Я думал, он попросит меня повторить.
— Пф… Всегда найдется один не такой дурной, как остальные, который просит показать ему купе Эркюля Пуаро. Это тот же самый, который охотится за русскими шпионами и заставляет пианиста испражняться до двух часов ночи. Я же говорю, оставайся простым проводником, здесь никогда ничего не происходит.
— Пока.
— Пока.
Перед выходом с вокзала замечаю череду телефонных кабинок рядом с газетным киоском. Из-за этого сони меня вдруг охватывает дикое желание позвонить. Кому-нибудь такому, кто мог бы мне помочь. Кате? За два года такое ни разу не случалось. Собственно, мысль звякнуть в Париж свербит у меня в голове с самого утра. Трубка уже в руке. Надо по крайней мере попытаться. Потом увидим, что это даст. Но если я скажу, что телефонограмма за счет получателя, боюсь, связь прервется перед самым моим носом. А мелочи у меня больше нету. Так что спрашиваю себя, а в самом ли деле это удачная мысль. И вешаю трубку.
***
Я возвращаюсь в гостиницу, уткнувшись носом в башмаки и со страхом в животе, не осмеливаясь взглянуть на террасу кафе. Я не отрываю глаз от шахматного рисунка брусчатки улицы Листа-ди-Спанья. Интересно, он все еще на своем наблюдательном пункте? Но теперь ему придется караулить с глубоким внутренним убеждением, что дал провести себя какому-то хитрому малому, а это ему радости не прибавит. Увижусь ли я в поезде с ним или с кем-нибудь еще? Надо рассказать об этом Ришару. И все, все, все остальное. Может, он мне скажет, делаю я глупость или нет.
Пантера по-прежнему торчит за своим столом и вроде пришла в себя. Пока я был в бегах, новой катастрофы не случилось.
— Простите, вы не видели моего друга Ришара?
— Он ушел в химчистку, передать ничего не просил. Скажите, а у вашего парижского друга был багаж?
Я опасаюсь худшего…
— Нет…
— Он ведь больше не вернется? Можно сдать его комнату?
Уфф… я другого ожидал.
— Ну конечно, сдавайте, — говорю я, улыбаясь.

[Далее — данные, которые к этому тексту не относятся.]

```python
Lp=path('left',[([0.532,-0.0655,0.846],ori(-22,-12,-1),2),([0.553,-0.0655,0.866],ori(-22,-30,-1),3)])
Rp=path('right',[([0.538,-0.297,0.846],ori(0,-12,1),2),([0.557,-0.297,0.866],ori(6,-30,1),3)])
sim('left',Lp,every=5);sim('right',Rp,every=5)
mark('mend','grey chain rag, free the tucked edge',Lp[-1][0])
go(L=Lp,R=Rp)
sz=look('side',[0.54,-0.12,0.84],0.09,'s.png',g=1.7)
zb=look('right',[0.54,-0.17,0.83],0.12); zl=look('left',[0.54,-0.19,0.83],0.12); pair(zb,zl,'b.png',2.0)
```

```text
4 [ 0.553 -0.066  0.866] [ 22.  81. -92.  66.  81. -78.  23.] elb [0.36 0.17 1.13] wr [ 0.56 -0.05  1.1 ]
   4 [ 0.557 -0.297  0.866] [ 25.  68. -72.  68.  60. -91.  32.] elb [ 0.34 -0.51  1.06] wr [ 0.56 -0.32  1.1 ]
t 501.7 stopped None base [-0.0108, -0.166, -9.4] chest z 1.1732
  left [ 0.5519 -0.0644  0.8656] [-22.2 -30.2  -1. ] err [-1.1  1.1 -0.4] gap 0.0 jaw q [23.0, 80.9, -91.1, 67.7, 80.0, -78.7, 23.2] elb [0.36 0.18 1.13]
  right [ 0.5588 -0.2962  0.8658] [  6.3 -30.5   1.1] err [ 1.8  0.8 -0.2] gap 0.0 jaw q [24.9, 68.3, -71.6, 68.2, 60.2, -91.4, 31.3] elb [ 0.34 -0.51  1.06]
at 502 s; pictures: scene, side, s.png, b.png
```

— Тем лучше. Но он съехал, не заплатив.
Не говоря ни слова я достаю свой рулончик и снимаю резинку. Моя подружка может поставить крест на своем подарке.
Баиньки, Антуан? Или продержаться начеку до 18.55? Даже до 17.55, потому что я должен приступить к своим обязанностям у вагонной подножки за час до отправления. Ришар только что избежал доброй порции словесного поноса. Он бы меня, без сомнения, обозвал психом. Если все пройдет так, как я предполагаю, возвращение должно быть относительно спокойным. Я для этого сделаю все, что надо. Я кое-чему научился этой ночью.

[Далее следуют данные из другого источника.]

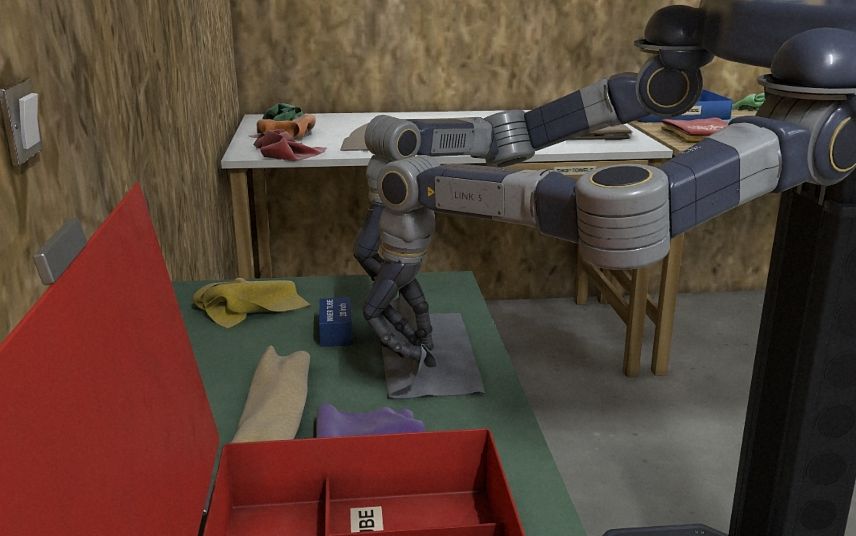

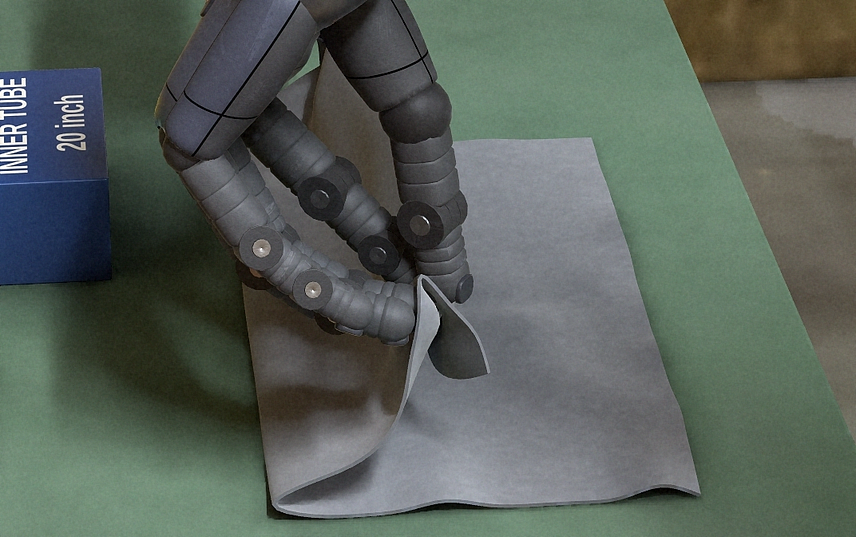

А пока успею прилечь ненадолго.
Паскуды… Болтливые фрицы-паскуды с жирным смехом… Паскудный коридор, паскудный дождь, барабанящий по стеклам. Ришар-паскуда, завалившийся на боковую. И моя пустая комната номер шесть в дортуаре.
— Вот паскуды!..
— Ты что, во сне говоришь?
— Заснешь тут, как же, когда целый автобус с немчурой выгружается.

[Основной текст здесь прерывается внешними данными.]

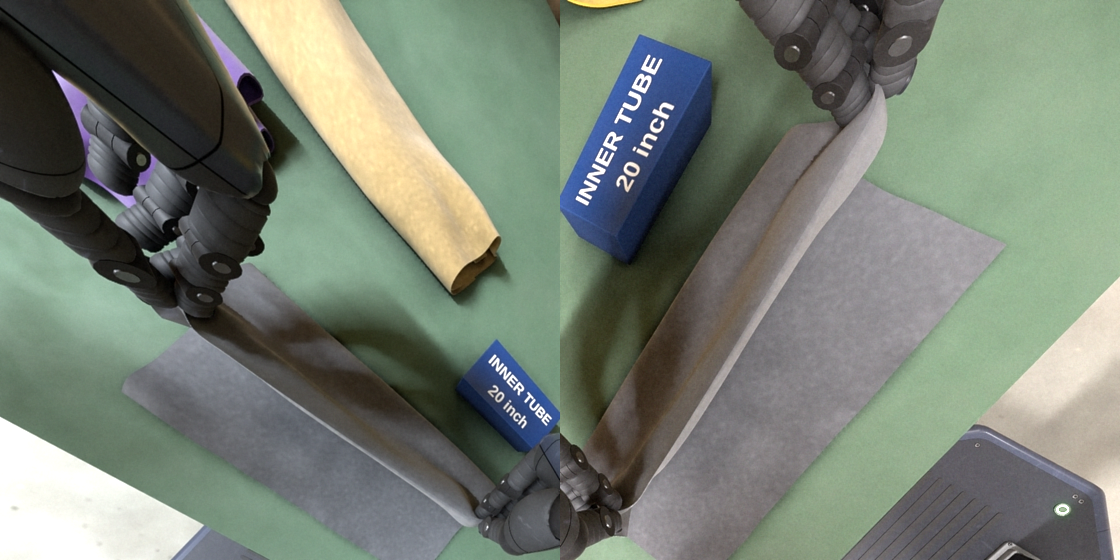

— Так тебе и надо. Это они мстят. Сколько раз ты целые купе с тевтонами парализовал своим воплем: «Папиир, шнелль!»
— Это же так, смеха ради. Будто тебе самому это не нравилось.
— Ты ведь знаешь, что я об этом думаю. Мне клиенты никогда в тягость не бывают. А с тобой всегда впечатление, будто ты хочешь поквитаться с ними за что-то.
Лампа у изголовья зажжена, он читает книжку, пристроившись на краю постели. Рядом с ним строго вертикально висят на вешалке его брюки с отпаренными стрелками.
— Тот тип из засады свинтил отсюда.
— А?
— Когда я поднимался, его на террасе уже не было.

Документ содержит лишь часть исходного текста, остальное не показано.